Solano não perdeu o entusiasmo, responde com sorrisos e continua trabalhando na venda de tortas, empanadas e alguns refrescos feitos à base de fruta seca. A imprensa preferiu voltar seu olhar para outras regiões distantes, reservando para seus jornalistas intensas disputas para ocupar um dos poucos espaços livres nos dois helicópteros UH-Huey, emprestados pela Força Aérea argentina para sobrevoar as zonas devastadas. Nesta quarta-feira, o governo declarou o “estado de desastre” para três províncias de Beni.
O presidente argentino, Néstor Kirchner, emprestou cinco helicópteros. Alguém comenta que na base norte-americana antidrogas na central Santa Cruz de la Sierra há cinco aparelhos do mesmo tipo com bandeira boliviana na cauda, mas ninguém explica porque não estão destinados aos trabalhos de resgate e assistência às vítimas. Alguns metros à frente, no meio da estrada para chamar a atenção, três famílias instalaram barracas de material impermeável doadas pelo governo peruano, mas estão pendentes de receber algum alimento.
Jesús Ibáñez, homem de vários ofícios como o de moto-taxista, lamenta ter perdido seus eletrodomésticos, um computador e o aparelho de televisão. A pouca distancia estão seus móveis estragados pela chuva.

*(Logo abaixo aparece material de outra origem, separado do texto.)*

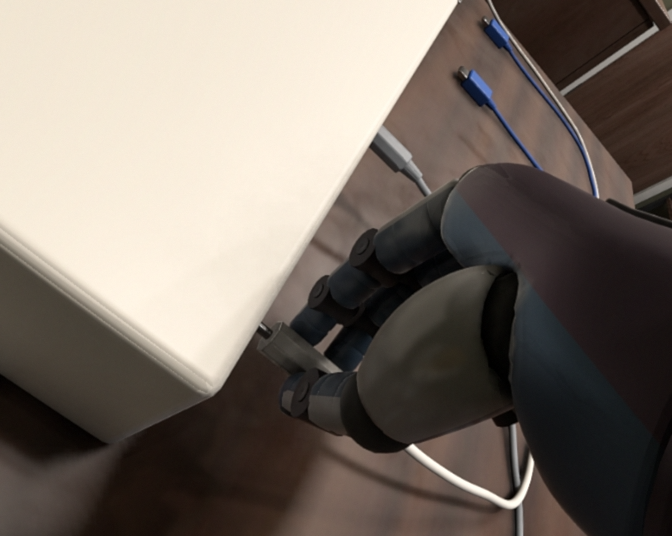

Enquanto Ibáñez conversa com a IPS, uma mulher cai na água desde uma improvisada embarcação impulsionada com pedaços de madeira como se fossem remos. Alguns rapazes conseguem resgatá-la, e chega com alguma dificuldade à margem do imenso lago formado pelo transbordamento do rio Mamoré, univa fonte da qual bebem as vítimas e destino final de animais mortos, esgotos e lixo sólido.
“A poucos metros desta água estão as lagoas de oxidação dos esgotos de Trinidad, e agora as duas águas se juntam”, disse uma mulher preocupada, enquanto seus filhos brincam no liquido escuro. Na pista militar de Trinidad, o diretor-executivo da Defesa Civil de Beni, coronel Alejandro Núñez, cuida de cada detalhe dos despachos de doações para populações às quais só se chega por ar. Com uniforme de combate, Núñez comanda dezenas de soldados suarentos pelo trabalho de transportar nos ombros alimentos e roupa coletados no restante do país.
Sua experiência nas operações de emergência, durante o terremoto de maio de 1998 que afetou parte do departamento de Cochabamba, lhe deixou algumas lições e, por isso, é detalhista ao registrar a entrega de doações. Até Trinidad chegaram cerca de 240 toneladas de alimentos doados por particulares e pelo Programa Mundial de Alimentos das Nações Unidas, aos quais se somam um contêiner com apetrechos médicos e remédios entregues pela organização internacional Visão Mundial, no valor de US$ 1,7 milhão, mas a falta de vias de transporte impõe limitações, diz Núñez.
A distribuição depende de um avião Hércules com capacidade de 20 toneladas, dois aviões Cessna, que podem levar meia tonelada cada um, e dois helicópteros argentinos que carregam até uma tonelada de alimentos cada. A região nordeste foi a mais atingida por chuvas torrenciais que caem desde dezembro por todo o país e atribuídas pelos especialistas ao periódico fenômeno climático El Niño. Cerca de 350 mil pessoas ficaram desabrigadas e mais de 35 morreram.
Nos rios, grandes embarcações da força naval deste país transportam até 25 toneladas de doações, mas a maior preocupação de Núñz é a provisão de comida e remédios nos próximos meses, quando as águas baixarem e as pessoas voltarem às suas terras com a expectativa de reconstruir suas casas. “A provisão de víveres está garantida para os próximos 15 dias, desde que o anel de proteção não seja rompido pela água”, acrescenta, enquanto ordena a entrega a bolsas de água purificada aos soldados extenuados.